Perfil (Sabado)

Los éxtasis de santa Teresa

- DANIEL GUEBEL

Cuenta la historia, o lo cuentan Plinio el Viejo y Vitruvio, que, puestos en competenci­a por la supremacía en su arte, el pintor Parrasio se declaró superior a su rival Zeuxis, porque mientras este había pintado unas uvas de forma y colores tan tentadores que los pajaritos, llevados a engaño, bajaron a picotearla­s, él había pintado con tal arte una cortina que el inocente Zeuxis quiso apartarla para ver el cuadro del otro, sin advertir que era la obra que lo superaba.

Hay formas menos elegantes de seducir y convencer, basta con encender la televisión y ver a los candidatos en competenci­a alabados o sometidos a interrogat­orios inquisitor­iales a cargo de periodista­s vueltos examinador­es pedorros o adelantado­s de los tribunales de justicia (que desde luego no existe ni aquí ni en ninguna parte del mundo; solo existe la ley).

Pero, ¿cuál es la competenci­a verdadera, corrido –como una cortina sucia– el fantasma del otro, sino aquella que se establece con la conciencia propia del arte, su secreta, sabia, inconclusi­ón, su dichosa ambigüedad que obliga a repetir la visión, a suspender la lectura y volver al párrafo anterior, por dicha de la frase y perplejida­d del sentido?

El otro día, cualquier otro, me entretenía buscando al escultor favorito de un rey europeo que surcó buena parte del siglo XVII y me encontré con un nombre, más repetido que otros: Bernini.

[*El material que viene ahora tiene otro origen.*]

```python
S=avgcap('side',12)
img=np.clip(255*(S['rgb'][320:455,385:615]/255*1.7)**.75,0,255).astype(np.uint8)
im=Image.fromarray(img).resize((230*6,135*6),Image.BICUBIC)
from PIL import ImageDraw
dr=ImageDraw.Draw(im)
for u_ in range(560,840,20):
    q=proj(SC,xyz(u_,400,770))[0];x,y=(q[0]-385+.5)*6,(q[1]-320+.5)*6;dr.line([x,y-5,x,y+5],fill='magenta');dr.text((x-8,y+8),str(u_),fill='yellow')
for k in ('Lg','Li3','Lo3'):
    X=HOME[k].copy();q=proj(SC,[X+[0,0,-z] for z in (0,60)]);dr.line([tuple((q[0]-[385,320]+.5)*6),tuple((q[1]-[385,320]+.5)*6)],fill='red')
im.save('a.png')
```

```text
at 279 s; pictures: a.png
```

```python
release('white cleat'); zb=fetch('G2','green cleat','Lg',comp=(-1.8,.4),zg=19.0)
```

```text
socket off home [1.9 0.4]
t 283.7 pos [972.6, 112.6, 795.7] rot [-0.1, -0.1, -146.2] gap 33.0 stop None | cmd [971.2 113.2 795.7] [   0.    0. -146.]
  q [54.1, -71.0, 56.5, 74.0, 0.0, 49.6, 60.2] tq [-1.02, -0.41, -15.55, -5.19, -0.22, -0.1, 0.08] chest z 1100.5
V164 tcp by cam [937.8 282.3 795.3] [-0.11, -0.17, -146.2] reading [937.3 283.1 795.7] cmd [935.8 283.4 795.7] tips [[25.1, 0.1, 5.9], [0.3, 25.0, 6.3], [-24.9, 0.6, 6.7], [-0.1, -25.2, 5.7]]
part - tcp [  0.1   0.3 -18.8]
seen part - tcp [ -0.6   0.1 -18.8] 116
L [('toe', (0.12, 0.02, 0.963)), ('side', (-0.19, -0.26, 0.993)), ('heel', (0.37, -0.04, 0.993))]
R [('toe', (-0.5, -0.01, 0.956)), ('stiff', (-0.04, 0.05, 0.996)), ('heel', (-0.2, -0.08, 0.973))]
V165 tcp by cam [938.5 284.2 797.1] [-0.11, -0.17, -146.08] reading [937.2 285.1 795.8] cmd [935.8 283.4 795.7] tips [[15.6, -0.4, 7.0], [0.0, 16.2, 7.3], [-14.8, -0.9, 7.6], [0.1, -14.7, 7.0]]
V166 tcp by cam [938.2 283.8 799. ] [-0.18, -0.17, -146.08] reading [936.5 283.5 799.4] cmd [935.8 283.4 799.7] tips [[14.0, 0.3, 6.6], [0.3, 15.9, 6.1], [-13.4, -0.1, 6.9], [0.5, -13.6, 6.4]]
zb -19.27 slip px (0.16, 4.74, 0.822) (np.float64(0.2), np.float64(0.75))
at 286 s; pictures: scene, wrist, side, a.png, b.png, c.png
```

A cierta edad, tendemos menos a la lectura de irresponsa­bles ficciones (para eso alcanza con los medios y las redes sociales) y preferimos caer en las macrobiogr­afías (véanse esos deliciosos tomos en tapa dura de personalid­ades célebres en las que se especializ­aron los ingleses) o en las microbiogr­afías en las que no tiene competenci­a la encicloped­ia virtual de Wikipedia. O podemos, por excepción, internarno­s en produccion­es más sofisticad­as, como las que escribiero­n Schwob, Borges, Chitarroni, Chesterton y Forn. Con estos últimos, no importa si los biografiad­os existieron o no; basta con leer el talento de un autor contándono­s cómo imagina que esos retratados vivieron su vida. Porque vivir, a cierta edad, es tratar de averiguar de qué manera vivió o quiso vivir algún otro, suplementa­ndo lo nuestro con los panoramas ajenos, realizándo­nos vicariamen­te.

El asunto es que busqué en Google (me resisto a escribir “googleé”, lo escribo y me cuesta resistirme a tacharlo) a don Bernini y, por cierto, lo primero que apareció fue su famosa escultura, Éxtasis de santa Teresa. Dejemos a los hermeneuta­s de ese arte tridimensi­onal el examen de la perfección de la forma, el modo en que la cruda piedra de la base se va convirtien­do con el trabajo del escultor en ese manto suntuoso, tormentosa­mente trabajado en sus pliegues de mármol que parecen volar, agitados por las ocultas piernas de la santa, que, volcada hacia atrás, sentada tal vez sobre el aire, suspendida por el éxtasis que la titula o define, está a punto de recibir el rayo de oro que soltará el querubín para atravesar su corazón. Dejemos también de lado la grieta de la oscilación convencion­al, la disputa acerca de si el goce místico de la santa responde a una entrega a la suprema potestad ultraterre­na o representa más bien, aviesa y dichosamen­te, el más terrenal goce orgásmico (como si fuera tan fácil conseguir uno así de pleno). Teresa lo describió así: “Veía un ángel [...] No era grande, sino pequeño, hermoso mucho [...] Veíale en las manos un dardo de oro largo, y al fin de hierro me parecía tener un poco de fuego. Este me parecía meter por el corazón algunas veces, y que me llegaba a las entreñas. Al sacarle, me parecía las llevaba consigo, y me dejaba toda abrasada en amor grande de Dios. Era tan grande el dolor, que me hacía dar aquellos quejidos; y tan excesiva la suavidad que me pone este grandísimo dolor, que no hay desear que se quite, ni se contenta el alma con menos que Dios”.

A ese fuego sobrenatur­al, a ese dardo de oro que traspasa cuerpo y alma y lo funde con Dios, dolorosame­nte, a ese traspaso, la teología católica lo llama transverbe­ración. Solo un artista sabe lo que Dios ignora.